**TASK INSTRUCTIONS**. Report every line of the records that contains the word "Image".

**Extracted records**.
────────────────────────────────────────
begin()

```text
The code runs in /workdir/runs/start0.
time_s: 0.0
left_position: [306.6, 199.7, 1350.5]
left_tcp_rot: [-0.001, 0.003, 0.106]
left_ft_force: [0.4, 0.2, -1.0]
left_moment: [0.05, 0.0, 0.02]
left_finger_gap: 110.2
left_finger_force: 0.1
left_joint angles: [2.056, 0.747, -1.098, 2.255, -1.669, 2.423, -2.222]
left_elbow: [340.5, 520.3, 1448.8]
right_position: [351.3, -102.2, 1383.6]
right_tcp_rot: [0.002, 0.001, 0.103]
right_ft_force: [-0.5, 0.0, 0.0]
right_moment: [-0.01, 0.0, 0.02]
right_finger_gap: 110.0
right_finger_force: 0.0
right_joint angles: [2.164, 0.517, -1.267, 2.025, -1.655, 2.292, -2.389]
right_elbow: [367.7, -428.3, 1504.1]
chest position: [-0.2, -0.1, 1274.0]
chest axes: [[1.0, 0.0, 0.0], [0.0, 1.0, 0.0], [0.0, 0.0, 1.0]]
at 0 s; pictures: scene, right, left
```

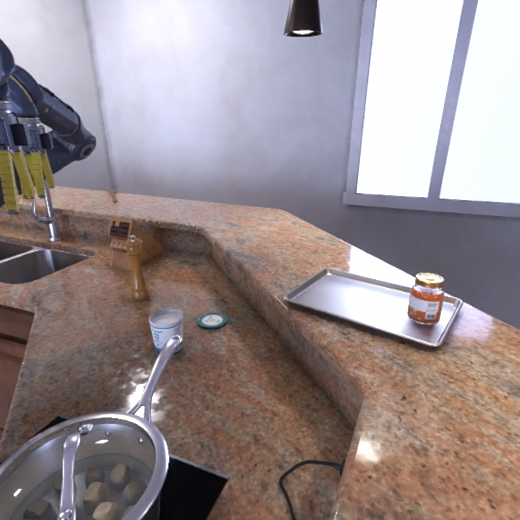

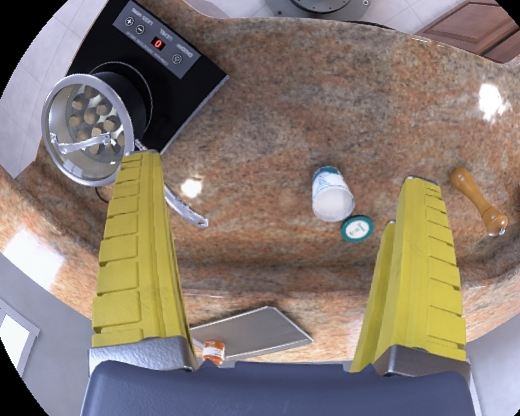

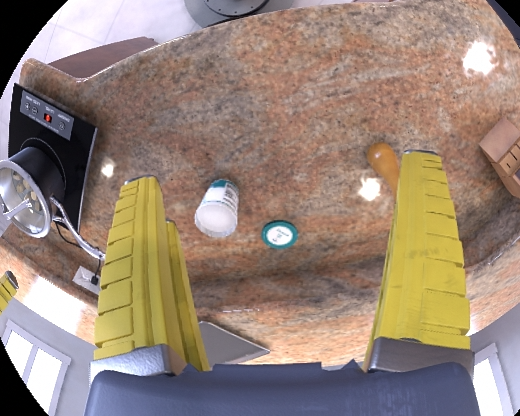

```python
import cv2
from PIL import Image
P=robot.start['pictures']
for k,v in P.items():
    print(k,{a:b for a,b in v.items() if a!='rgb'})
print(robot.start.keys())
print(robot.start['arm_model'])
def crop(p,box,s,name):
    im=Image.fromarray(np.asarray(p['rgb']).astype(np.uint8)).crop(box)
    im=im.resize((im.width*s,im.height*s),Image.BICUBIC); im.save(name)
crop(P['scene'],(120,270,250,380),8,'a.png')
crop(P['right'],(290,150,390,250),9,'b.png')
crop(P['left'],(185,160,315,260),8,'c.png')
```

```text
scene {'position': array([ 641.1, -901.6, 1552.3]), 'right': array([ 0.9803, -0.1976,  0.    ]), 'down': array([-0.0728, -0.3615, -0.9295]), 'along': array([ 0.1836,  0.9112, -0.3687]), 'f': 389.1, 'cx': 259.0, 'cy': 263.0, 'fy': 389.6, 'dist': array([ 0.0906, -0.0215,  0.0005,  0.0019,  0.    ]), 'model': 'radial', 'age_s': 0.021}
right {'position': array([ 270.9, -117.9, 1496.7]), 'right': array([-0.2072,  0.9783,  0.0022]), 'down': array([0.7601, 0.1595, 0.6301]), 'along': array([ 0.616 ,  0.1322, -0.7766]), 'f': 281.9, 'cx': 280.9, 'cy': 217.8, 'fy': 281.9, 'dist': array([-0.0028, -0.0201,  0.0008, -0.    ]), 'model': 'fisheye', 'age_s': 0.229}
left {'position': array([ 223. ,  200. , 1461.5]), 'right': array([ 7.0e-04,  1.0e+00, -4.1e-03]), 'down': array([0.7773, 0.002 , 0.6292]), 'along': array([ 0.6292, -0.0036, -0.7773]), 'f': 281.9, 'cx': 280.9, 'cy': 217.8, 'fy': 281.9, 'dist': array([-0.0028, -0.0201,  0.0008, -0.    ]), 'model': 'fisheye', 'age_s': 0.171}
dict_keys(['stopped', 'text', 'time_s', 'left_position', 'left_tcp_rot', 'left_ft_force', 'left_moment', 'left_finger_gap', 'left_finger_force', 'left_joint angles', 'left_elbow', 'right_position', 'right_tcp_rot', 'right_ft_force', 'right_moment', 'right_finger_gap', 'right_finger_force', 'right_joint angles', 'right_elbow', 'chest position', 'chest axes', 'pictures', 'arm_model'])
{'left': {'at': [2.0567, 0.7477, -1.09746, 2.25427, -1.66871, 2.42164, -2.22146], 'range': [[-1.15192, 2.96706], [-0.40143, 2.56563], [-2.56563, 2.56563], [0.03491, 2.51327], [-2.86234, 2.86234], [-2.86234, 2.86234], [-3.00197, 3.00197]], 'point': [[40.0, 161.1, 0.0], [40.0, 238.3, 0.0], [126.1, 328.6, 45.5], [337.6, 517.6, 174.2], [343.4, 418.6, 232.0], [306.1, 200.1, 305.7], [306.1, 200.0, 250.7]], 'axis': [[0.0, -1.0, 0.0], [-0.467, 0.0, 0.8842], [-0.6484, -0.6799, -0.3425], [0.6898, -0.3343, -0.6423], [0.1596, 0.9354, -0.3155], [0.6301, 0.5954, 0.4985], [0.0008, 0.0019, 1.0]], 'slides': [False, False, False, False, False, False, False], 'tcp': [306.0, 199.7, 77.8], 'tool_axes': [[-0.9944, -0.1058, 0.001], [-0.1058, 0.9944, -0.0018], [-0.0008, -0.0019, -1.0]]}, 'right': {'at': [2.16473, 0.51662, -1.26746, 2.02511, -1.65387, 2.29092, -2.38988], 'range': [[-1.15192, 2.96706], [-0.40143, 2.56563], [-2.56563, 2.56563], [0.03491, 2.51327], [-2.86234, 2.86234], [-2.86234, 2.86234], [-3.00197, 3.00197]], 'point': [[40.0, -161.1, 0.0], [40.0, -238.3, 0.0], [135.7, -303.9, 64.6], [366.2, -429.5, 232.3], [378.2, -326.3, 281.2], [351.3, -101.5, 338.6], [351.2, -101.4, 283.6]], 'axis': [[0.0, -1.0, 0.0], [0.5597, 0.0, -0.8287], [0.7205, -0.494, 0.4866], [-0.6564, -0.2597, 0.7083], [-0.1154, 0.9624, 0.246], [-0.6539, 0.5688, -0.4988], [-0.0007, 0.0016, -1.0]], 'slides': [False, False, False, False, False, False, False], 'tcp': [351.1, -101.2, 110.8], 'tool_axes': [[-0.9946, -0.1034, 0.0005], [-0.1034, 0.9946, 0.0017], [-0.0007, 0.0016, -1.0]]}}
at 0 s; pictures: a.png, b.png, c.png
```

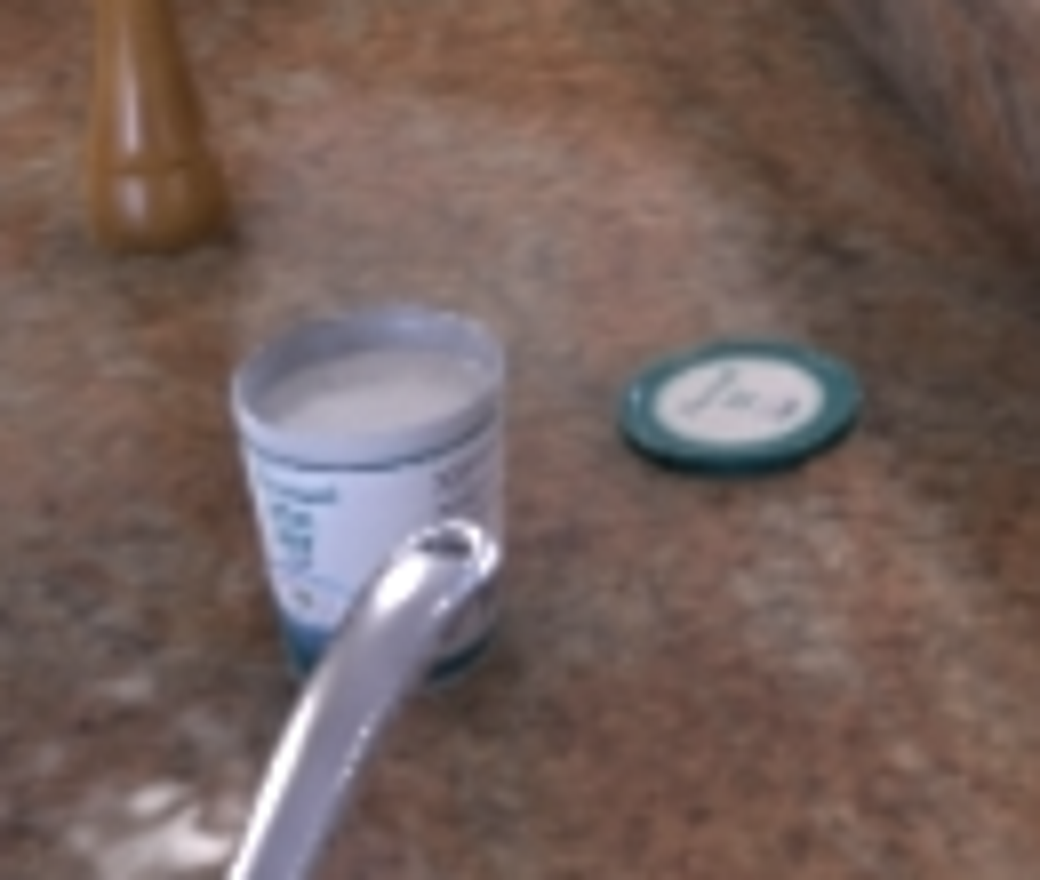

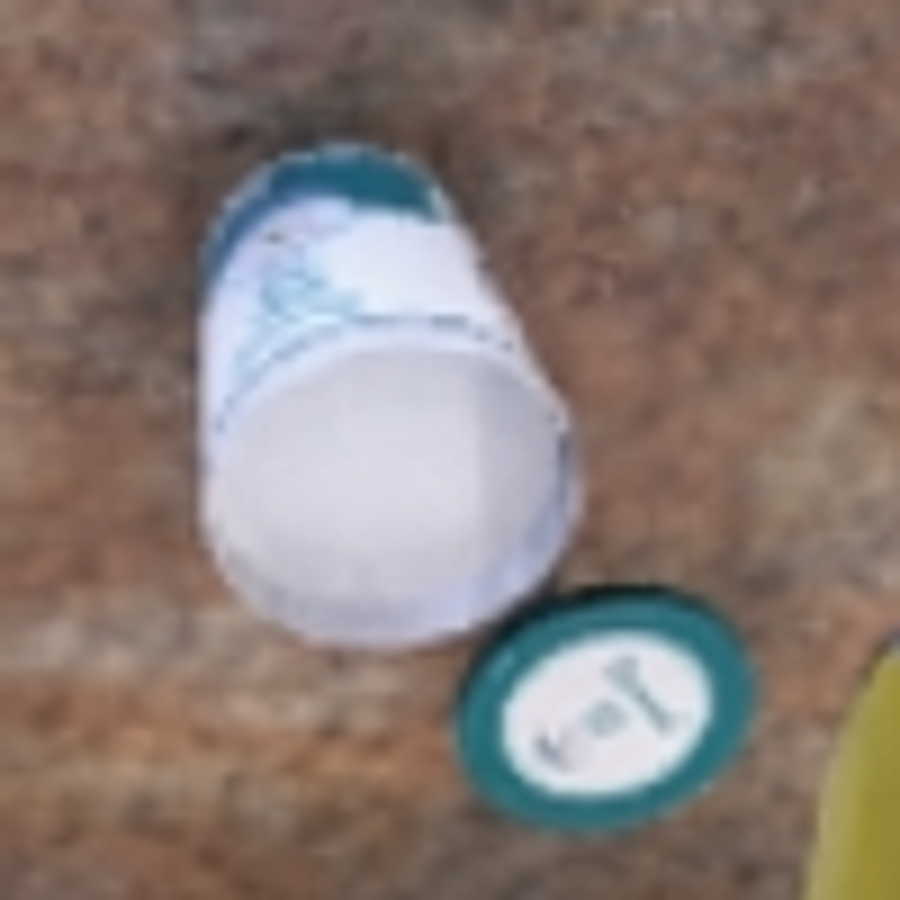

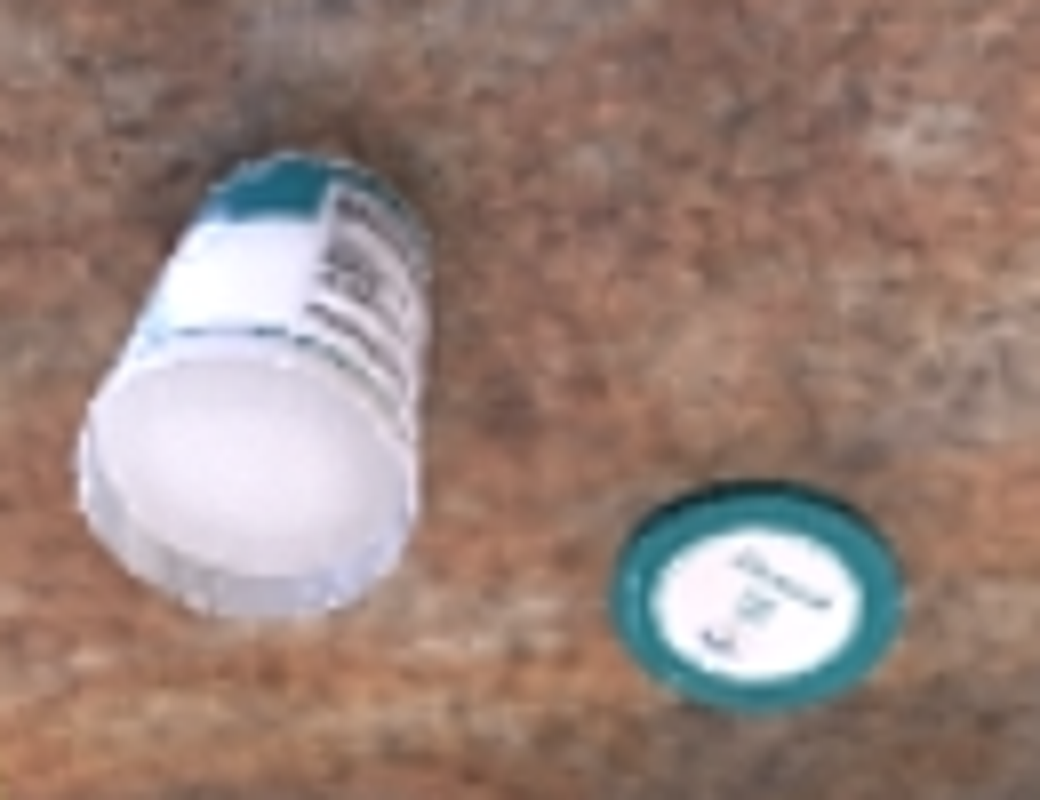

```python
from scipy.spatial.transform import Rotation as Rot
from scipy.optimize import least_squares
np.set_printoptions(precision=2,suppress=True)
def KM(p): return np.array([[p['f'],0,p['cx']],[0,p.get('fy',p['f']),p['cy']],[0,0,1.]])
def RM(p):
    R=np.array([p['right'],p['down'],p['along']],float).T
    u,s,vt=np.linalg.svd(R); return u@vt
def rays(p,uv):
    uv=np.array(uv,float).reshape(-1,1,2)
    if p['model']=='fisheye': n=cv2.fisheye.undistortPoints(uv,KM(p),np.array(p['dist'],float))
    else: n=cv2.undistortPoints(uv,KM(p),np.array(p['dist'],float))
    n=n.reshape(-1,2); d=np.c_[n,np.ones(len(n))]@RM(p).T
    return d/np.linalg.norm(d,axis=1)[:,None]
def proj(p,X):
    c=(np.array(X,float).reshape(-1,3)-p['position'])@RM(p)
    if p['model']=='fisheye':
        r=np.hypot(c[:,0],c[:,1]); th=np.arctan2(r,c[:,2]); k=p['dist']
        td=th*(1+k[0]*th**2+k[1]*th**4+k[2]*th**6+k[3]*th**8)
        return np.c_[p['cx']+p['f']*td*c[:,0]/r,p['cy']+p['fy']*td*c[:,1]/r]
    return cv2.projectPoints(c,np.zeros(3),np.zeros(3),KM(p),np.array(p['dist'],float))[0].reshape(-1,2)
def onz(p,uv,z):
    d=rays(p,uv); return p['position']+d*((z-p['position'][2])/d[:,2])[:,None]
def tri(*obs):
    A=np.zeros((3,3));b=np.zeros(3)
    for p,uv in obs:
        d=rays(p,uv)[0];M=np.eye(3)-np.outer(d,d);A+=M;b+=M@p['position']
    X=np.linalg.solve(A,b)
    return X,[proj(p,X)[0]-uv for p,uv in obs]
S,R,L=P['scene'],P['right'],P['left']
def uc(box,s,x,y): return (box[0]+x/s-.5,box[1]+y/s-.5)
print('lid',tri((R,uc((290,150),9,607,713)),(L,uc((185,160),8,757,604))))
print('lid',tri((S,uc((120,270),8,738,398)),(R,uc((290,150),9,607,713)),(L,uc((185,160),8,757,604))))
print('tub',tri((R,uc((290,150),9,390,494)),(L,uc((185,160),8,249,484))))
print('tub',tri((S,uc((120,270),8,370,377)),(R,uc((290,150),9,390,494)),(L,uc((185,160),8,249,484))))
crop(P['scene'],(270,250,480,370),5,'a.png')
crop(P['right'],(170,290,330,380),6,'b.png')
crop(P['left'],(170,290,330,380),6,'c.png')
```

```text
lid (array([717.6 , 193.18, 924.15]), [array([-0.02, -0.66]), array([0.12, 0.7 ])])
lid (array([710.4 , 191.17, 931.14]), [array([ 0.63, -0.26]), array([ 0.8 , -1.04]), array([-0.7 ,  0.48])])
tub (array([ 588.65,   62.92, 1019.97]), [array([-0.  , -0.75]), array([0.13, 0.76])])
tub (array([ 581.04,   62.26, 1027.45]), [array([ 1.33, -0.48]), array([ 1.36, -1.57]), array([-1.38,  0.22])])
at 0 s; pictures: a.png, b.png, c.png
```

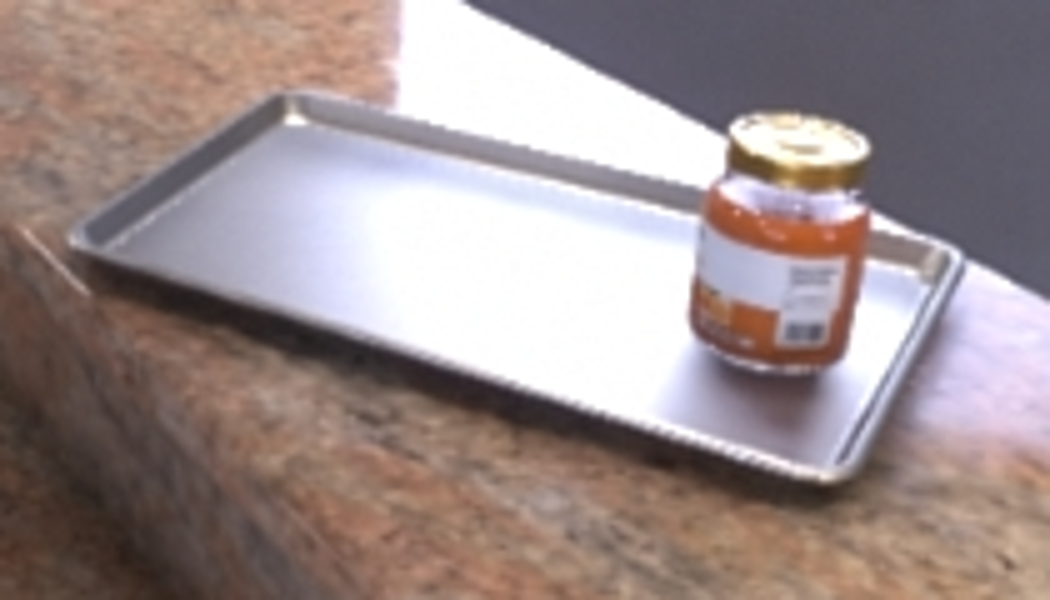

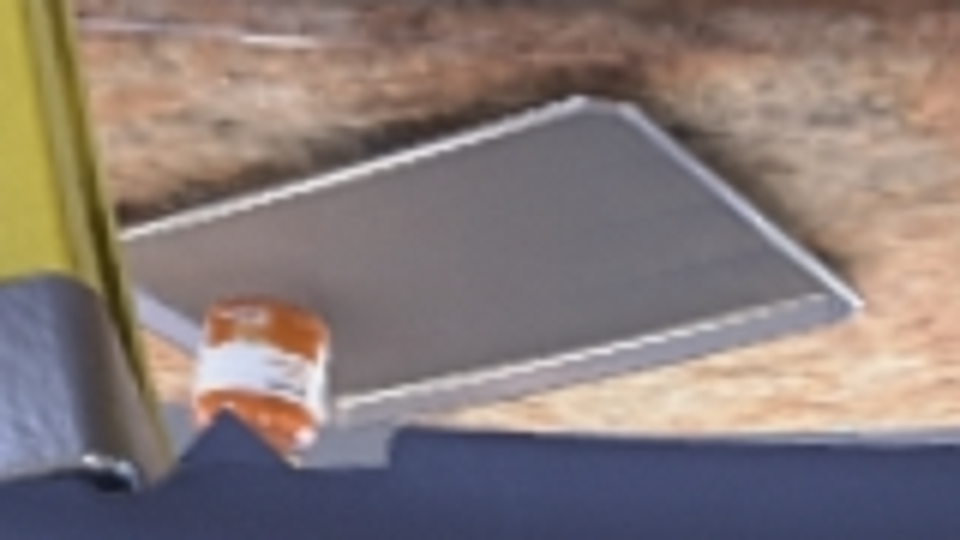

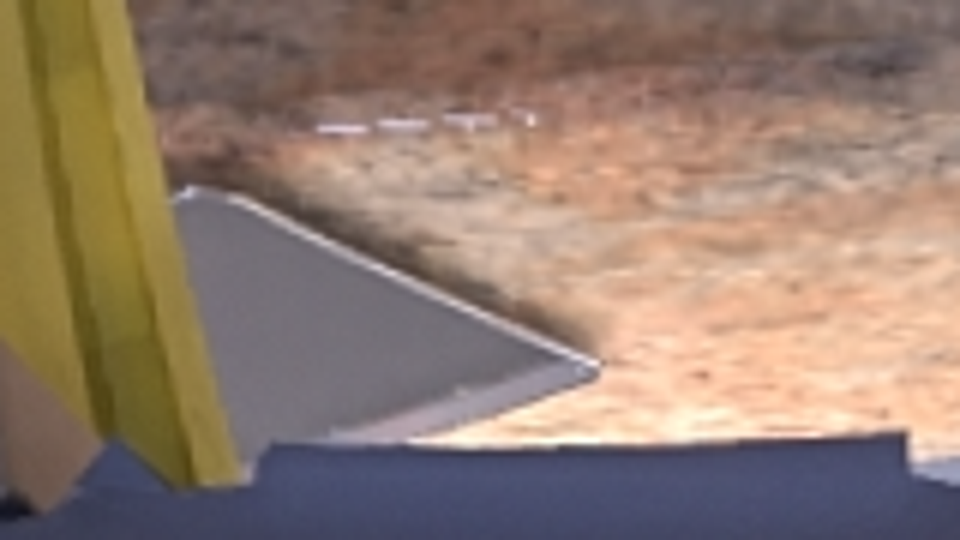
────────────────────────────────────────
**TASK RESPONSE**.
from PIL import Image
    im=Image.fromarray(np.asarray(p['rgb']).astype(np.uint8)).crop(box)
    im=im.resize((im.width*s,im.height*s),Image.BICUBIC); im.save(name)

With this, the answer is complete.